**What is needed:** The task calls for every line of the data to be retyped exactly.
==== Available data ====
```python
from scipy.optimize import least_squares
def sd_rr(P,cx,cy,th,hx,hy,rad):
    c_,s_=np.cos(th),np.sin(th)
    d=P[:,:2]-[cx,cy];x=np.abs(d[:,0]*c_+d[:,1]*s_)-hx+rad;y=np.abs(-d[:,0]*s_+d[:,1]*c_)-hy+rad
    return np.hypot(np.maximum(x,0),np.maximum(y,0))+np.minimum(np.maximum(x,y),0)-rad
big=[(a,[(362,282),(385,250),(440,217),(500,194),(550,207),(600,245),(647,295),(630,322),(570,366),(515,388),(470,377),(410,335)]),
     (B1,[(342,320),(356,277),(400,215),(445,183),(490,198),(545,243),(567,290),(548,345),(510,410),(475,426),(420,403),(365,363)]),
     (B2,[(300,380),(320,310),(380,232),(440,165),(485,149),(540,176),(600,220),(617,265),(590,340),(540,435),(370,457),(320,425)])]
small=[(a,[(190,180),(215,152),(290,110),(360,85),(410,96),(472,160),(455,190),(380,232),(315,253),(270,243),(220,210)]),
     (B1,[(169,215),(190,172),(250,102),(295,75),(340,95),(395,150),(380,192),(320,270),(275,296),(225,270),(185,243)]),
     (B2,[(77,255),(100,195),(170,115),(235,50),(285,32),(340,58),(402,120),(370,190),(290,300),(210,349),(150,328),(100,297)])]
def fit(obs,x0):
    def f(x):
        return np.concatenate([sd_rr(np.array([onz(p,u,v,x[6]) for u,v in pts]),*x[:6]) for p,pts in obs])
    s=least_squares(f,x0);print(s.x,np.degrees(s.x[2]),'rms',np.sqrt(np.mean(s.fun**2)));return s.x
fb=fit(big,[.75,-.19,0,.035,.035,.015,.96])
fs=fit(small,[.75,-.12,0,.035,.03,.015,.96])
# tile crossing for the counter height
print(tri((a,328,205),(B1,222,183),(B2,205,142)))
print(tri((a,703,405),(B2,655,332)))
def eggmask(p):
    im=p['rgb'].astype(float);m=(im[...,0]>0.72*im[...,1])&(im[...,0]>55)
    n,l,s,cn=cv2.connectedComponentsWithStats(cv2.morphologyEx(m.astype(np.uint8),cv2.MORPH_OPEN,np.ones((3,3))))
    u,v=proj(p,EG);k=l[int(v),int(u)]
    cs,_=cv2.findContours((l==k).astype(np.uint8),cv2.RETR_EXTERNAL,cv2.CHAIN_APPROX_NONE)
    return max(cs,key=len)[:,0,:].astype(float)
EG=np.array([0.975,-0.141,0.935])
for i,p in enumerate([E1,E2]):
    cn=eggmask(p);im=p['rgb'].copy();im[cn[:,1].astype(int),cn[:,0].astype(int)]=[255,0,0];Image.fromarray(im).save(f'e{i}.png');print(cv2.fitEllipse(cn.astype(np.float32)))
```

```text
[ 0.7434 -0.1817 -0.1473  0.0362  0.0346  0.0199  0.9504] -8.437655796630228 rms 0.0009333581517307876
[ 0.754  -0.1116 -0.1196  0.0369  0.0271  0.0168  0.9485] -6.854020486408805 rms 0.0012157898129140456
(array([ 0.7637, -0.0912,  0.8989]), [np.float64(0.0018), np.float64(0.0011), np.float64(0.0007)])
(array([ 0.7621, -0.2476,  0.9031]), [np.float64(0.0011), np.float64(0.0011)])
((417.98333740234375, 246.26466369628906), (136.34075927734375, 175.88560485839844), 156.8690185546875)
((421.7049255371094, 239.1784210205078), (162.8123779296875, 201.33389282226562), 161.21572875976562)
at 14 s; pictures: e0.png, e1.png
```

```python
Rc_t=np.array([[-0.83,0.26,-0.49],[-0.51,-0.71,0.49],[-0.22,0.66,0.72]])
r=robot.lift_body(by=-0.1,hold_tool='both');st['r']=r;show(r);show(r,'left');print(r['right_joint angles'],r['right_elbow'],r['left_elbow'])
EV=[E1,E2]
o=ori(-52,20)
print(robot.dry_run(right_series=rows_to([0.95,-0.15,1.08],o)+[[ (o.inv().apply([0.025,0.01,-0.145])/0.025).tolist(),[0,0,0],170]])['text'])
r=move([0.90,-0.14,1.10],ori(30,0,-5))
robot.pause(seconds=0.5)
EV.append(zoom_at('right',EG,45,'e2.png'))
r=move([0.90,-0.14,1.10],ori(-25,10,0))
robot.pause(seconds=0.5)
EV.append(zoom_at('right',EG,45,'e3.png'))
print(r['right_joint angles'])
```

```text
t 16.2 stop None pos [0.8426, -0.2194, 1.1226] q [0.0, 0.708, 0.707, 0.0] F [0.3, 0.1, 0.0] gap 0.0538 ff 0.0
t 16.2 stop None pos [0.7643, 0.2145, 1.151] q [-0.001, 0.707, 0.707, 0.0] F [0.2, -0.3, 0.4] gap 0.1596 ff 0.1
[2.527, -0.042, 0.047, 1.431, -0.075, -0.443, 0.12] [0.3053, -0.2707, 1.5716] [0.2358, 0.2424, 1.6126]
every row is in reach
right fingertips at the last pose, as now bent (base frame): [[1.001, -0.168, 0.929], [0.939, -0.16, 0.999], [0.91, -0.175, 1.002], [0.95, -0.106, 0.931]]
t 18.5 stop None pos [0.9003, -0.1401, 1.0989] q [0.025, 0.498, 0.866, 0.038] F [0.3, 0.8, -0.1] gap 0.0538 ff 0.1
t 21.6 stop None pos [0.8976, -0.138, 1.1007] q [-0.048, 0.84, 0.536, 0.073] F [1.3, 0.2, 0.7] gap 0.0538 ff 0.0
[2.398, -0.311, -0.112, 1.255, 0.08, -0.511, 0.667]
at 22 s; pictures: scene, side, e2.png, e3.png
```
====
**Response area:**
```python
from scipy.optimize import least_squares
def sd_rr(P,cx,cy,th,hx,hy,rad):
    c_,s_=np.cos(th),np.sin(th)
    d=P[:,:2]-[cx,cy];x=np.abs(d[:,0]*c_+d[:,1]*s_)-hx+rad;y=np.abs(-d[:,0]*s_+d[:,1]*c_)-hy+rad
    return np.hypot(np.maximum(x,0),np.maximum(y,0))+np.minimum(np.maximum(x,y),0)-rad
big=[(a,[(362,282),(385,250),(440,217),(500,194),(550,207),(600,245),(647,295),(630,322),(570,366),(515,388),(470,377),(410,335)]),
     (B1,[(342,320),(356,277),(400,215),(445,183),(490,198),(545,243),(567,290),(548,345),(510,410),(475,426),(420,403),(365,363)]),
     (B2,[(300,380),(320,310),(380,232),(440,165),(485,149),(540,176),(600,220),(617,265),(590,340),(540,435),(370,457),(320,425)])]
small=[(a,[(190,180),(215,152),(290,110),(360,85),(410,96),(472,160),(455,190),(380,232),(315,253),(270,243),(220,210)]),
     (B1,[(169,215),(190,172),(250,102),(295,75),(340,95),(395,150),(380,192),(320,270),(275,296),(225,270),(185,243)]),
     (B2,[(77,255),(100,195),(170,115),(235,50),(285,32),(340,58),(402,120),(370,190),(290,300),(210,349),(150,328),(100,297)])]
def fit(obs,x0):
    def f(x):
        return np.concatenate([sd_rr(np.array([onz(p,u,v,x[6]) for u,v in pts]),*x[:6]) for p,pts in obs])
    s=least_squares(f,x0);print(s.x,np.degrees(s.x[2]),'rms',np.sqrt(np.mean(s.fun**2)));return s.x
fb=fit(big,[.75,-.19,0,.035,.035,.015,.96])
fs=fit(small,[.75,-.12,0,.035,.03,.015,.96])
# tile crossing for the counter height
print(tri((a,328,205),(B1,222,183),(B2,205,142)))
print(tri((a,703,405),(B2,655,332)))
def eggmask(p):
    im=p['rgb'].astype(float);m=(im[...,0]>0.72*im[...,1])&(im[...,0]>55)
    n,l,s,cn=cv2.connectedComponentsWithStats(cv2.morphologyEx(m.astype(np.uint8),cv2.MORPH_OPEN,np.ones((3,3))))
    u,v=proj(p,EG);k=l[int(v),int(u)]
    cs,_=cv2.findContours((l==k).astype(np.uint8),cv2.RETR_EXTERNAL,cv2.CHAIN_APPROX_NONE)
    return max(cs,key=len)[:,0,:].astype(float)
EG=np.array([0.975,-0.141,0.935])
for i,p in enumerate([E1,E2]):
    cn=eggmask(p);im=p['rgb'].copy();im[cn[:,1].astype(int),cn[:,0].astype(int)]=[255,0,0];Image.fromarray(im).save(f'e{i}.png');print(cv2.fitEllipse(cn.astype(np.float32)))
```

```text
[ 0.7434 -0.1817 -0.1473  0.0362  0.0346  0.0199  0.9504] -8.437655796630228 rms 0.0009333581517307876
[ 0.754  -0.1116 -0.1196  0.0369  0.0271  0.0168  0.9485] -6.854020486408805 rms 0.0012157898129140456
(array([ 0.7637, -0.0912,  0.8989]), [np.float64(0.0018), np.float64(0.0011), np.float64(0.0007)])
(array([ 0.7621, -0.2476,  0.9031]), [np.float64(0.0011), np.float64(0.0011)])
((417.98333740234375, 246.26466369628906), (136.34075927734375, 175.88560485839844), 156.8690185546875)
((421.7049255371094, 239.1784210205078), (162.8123779296875, 201.33389282226562), 161.21572875976562)
at 14 s; pictures: e0.png, e1.png
```

```python
Rc_t=np.array([[-0.83,0.26,-0.49],[-0.51,-0.71,0.49],[-0.22,0.66,0.72]])
r=robot.lift_body(by=-0.1,hold_tool='both');st['r']=r;show(r);show(r,'left');print(r['right_joint angles'],r['right_elbow'],r['left_elbow'])
EV=[E1,E2]
o=ori(-52,20)
print(robot.dry_run(right_series=rows_to([0.95,-0.15,1.08],o)+[[ (o.inv().apply([0.025,0.01,-0.145])/0.025).tolist(),[0,0,0],170]])['text'])
r=move([0.90,-0.14,1.10],ori(30,0,-5))
robot.pause(seconds=0.5)
EV.append(zoom_at('right',EG,45,'e2.png'))
r=move([0.90,-0.14,1.10],ori(-25,10,0))
robot.pause(seconds=0.5)
EV.append(zoom_at('right',EG,45,'e3.png'))
print(r['right_joint angles'])
```

```text
t 16.2 stop None pos [0.8426, -0.2194, 1.1226] q [0.0, 0.708, 0.707, 0.0] F [0.3, 0.1, 0.0] gap 0.0538 ff 0.0
t 16.2 stop None pos [0.7643, 0.2145, 1.151] q [-0.001, 0.707, 0.707, 0.0] F [0.2, -0.3, 0.4] gap 0.1596 ff 0.1
[2.527, -0.042, 0.047, 1.431, -0.075, -0.443, 0.12] [0.3053, -0.2707, 1.5716] [0.2358, 0.2424, 1.6126]
every row is in reach
right fingertips at the last pose, as now bent (base frame): [[1.001, -0.168, 0.929], [0.939, -0.16, 0.999], [0.91, -0.175, 1.002], [0.95, -0.106, 0.931]]
t 18.5 stop None pos [0.9003, -0.1401, 1.0989] q [0.025, 0.498, 0.866, 0.038] F [0.3, 0.8, -0.1] gap 0.0538 ff 0.1
t 21.6 stop None pos [0.8976, -0.138, 1.1007] q [-0.048, 0.84, 0.536, 0.073] F [1.3, 0.2, 0.7] gap 0.0538 ff 0.0
[2.398, -0.311, -0.112, 1.255, 0.08, -0.511, 0.667]
at 22 s; pictures: scene, side, e2.png, e3.png
```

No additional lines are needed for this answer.